How We Built a Successful Second Marriage

By Kelly J. Stigliano
Share on facebook
Share on twitter
Share on pinterest
Share on print
Share on email
iStock/KatarzynaBialasiewicz

Statistics doom second marriages like Jerry and Kelly's. Seeking premarital guidance from a Christian counseling ministry was the logical choice to proactively protect their marriage.

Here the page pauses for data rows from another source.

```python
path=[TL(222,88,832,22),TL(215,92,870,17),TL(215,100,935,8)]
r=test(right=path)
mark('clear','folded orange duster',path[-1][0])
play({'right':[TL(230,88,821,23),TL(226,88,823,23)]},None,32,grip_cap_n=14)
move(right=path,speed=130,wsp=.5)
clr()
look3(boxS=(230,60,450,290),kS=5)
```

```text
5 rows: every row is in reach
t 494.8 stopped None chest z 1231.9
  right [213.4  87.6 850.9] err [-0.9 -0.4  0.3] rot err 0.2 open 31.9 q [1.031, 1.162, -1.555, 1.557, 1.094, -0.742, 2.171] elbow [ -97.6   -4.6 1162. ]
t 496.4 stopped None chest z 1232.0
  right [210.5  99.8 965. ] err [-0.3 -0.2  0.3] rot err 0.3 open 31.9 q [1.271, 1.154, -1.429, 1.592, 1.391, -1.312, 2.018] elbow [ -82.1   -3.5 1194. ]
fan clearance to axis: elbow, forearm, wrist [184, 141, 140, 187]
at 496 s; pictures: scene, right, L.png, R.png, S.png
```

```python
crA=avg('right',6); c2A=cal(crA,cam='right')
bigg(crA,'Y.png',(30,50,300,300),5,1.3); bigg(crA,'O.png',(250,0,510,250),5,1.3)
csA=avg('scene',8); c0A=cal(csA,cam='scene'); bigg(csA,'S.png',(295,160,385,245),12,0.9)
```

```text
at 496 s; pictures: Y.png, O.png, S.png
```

  Listen to a broadcast about God’s amazing, unconditional love with
author Kelly J. Stigliano.

Statistics paint a gloomy picture of second marriages — more than
two-thirds of them end in divorce. So when I got engaged to Jerry, the
logical thing seemed to seek guidance from a Christian counseling ministry.
We didn’t want to be another sad statistic; we wanted to protect our
marriage.

Still, I was scared. “What if they tell us we shouldn’t get married,
Jerry?”

“Why would they?” My fiancé and I were sure we had heard God give us the
go-ahead to marry.

Seeking counsel

We met with a licensed therapist who was kind and funny and made us
feel at ease. “It’s wise that you came for counseling,” he said. “You’re
both bringing baggage into this marriage. It’s good to figure out what that
is and formulate a plan of action for success.”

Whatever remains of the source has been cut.